屈折矯正手術のガイドラインを再読する

日本眼科学会に所属する眼科専門医が屈折矯正手術を行うにあたって、日本眼科学会が作成したガイドラインに沿って手術を行うことが望ましいとされています。一番最初のガイドラインは平成5年に作られました。その頃は私はまだ学生でインターネットも普及していない時代です。屈折矯正手術を受けたいと思ってましたが国内では手術を行っている施設がどこにあるか解らなかったですし、術式もRKかPRKしかなかったと記憶しています。たぶん手術費用もかなり高額だったと思います。

屈折矯正手術のガイドラインには適応基準も記載されています。エキシマレーザー手術の基準なのでレーシックもPRK・ラゼック等の表面照射も同じ基準で考えるように、ということだと思います。実際には近視度数のディオプターよりも角膜切除量で適応基準を決める施設が多いと思います。使用するレーザーやレーザー照射径によって同じ近視度数でも角膜切除量は変わってきます。もともとの角膜厚、角膜切除量、残存する角膜厚によって手術適応の可否、適応術式が決まると思います。私の知っている施設ではどこもだいたい同じような基準で、過度な角膜切除量や過度な残存角膜厚に設定している施設はありません。適応禁忌の基準もどこの施設も同じだと思います。術後検診の期間も3~6ヶ月くらいまでを設定している施設が多いと思います。術後検診での検査内容と投薬内容もどこの施設でもだいたい同じだと思います。

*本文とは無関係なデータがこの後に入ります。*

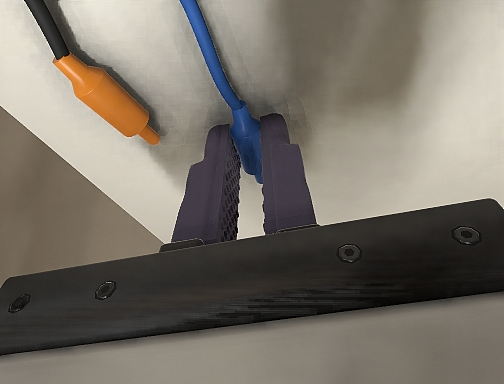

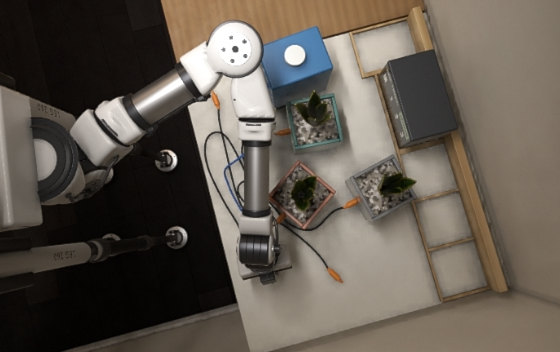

この術後合併症の対処の解釈で困るのが “ 疼痛 ” と “ グレア・ハロー ”です。適切な対処とあるのですが、この2つだけは手術を受けた方の主観ですので適切と考える対処法は医師や施設によって差がありそうです。それ以外は眼所見や検査所見を見落とさなければ対処方法があります。

 

これらはガイドラインですから手術を行う時に守るのが好ましいルール目安です。

その医師や施設の経験から内容を拡大解釈しても良いのかもしれません。

手術を受ける方の不利益があまりに大きいのであれば、いくら希望されても手術は行ってはいけませんが、経験的に安全マージンが確保できるのであれば、このガイドラインから多少逸脱していても十分なインフォームドコンセントのもとに手術を行っても良いのではないかと考えています。